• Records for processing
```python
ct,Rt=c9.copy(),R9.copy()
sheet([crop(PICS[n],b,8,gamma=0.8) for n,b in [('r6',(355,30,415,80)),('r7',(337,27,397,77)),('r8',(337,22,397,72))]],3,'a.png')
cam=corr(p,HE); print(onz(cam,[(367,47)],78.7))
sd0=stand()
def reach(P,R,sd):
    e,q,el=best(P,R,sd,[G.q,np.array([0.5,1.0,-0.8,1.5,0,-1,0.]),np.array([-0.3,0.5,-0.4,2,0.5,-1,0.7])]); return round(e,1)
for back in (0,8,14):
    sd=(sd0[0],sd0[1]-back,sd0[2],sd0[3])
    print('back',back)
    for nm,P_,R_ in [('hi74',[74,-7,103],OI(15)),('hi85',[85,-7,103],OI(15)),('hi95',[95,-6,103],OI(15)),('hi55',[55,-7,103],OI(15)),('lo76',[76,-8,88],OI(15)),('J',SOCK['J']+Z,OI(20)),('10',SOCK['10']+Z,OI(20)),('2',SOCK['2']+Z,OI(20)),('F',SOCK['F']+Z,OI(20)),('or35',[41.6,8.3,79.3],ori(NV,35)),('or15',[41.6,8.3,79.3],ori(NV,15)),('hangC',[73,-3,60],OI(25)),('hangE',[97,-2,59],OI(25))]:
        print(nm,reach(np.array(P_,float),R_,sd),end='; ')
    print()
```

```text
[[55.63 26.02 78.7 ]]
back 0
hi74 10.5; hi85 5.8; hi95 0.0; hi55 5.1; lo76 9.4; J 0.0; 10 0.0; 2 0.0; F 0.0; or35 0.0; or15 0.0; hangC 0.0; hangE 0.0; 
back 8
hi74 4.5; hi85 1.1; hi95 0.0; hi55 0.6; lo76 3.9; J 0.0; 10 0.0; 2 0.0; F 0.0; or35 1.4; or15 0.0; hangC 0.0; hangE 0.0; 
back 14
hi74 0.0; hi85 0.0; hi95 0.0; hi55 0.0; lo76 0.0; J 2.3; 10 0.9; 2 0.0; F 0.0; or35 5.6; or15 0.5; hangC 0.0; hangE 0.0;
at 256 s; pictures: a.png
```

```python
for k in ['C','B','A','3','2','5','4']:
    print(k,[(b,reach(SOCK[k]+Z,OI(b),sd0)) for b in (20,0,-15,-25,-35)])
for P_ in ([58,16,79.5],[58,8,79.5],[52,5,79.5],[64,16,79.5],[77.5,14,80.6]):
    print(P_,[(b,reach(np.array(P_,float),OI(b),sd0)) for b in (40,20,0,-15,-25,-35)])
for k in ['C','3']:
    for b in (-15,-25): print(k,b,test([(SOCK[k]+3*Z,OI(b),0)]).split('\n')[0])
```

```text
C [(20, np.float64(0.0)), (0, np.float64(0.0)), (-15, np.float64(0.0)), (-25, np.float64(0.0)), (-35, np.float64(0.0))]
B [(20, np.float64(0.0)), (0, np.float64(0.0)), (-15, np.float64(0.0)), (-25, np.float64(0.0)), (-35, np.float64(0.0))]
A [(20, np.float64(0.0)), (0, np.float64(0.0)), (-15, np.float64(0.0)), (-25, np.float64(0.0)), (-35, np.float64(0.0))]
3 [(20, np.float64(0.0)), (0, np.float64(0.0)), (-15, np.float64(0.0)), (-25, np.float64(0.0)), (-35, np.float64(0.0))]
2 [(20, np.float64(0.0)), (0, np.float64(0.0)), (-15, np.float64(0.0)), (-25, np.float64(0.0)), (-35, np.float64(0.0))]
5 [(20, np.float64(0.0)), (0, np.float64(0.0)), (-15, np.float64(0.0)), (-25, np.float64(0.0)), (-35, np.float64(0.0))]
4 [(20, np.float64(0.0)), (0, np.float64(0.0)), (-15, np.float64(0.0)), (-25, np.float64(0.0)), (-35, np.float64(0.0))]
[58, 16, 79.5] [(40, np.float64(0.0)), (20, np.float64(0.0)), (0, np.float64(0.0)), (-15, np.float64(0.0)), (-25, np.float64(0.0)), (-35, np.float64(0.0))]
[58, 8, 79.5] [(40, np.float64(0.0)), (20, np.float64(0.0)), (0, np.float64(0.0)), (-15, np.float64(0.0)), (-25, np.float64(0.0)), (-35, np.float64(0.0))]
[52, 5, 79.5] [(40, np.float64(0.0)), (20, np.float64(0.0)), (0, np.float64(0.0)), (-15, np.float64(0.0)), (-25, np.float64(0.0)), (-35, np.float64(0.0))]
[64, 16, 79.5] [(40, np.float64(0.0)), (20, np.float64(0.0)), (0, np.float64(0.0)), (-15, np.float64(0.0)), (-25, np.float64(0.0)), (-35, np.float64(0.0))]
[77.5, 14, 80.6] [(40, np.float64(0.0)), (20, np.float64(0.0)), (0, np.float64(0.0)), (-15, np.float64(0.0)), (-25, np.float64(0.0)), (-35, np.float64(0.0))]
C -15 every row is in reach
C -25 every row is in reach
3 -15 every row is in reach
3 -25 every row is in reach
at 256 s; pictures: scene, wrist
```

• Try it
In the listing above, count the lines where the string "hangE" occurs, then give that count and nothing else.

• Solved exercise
4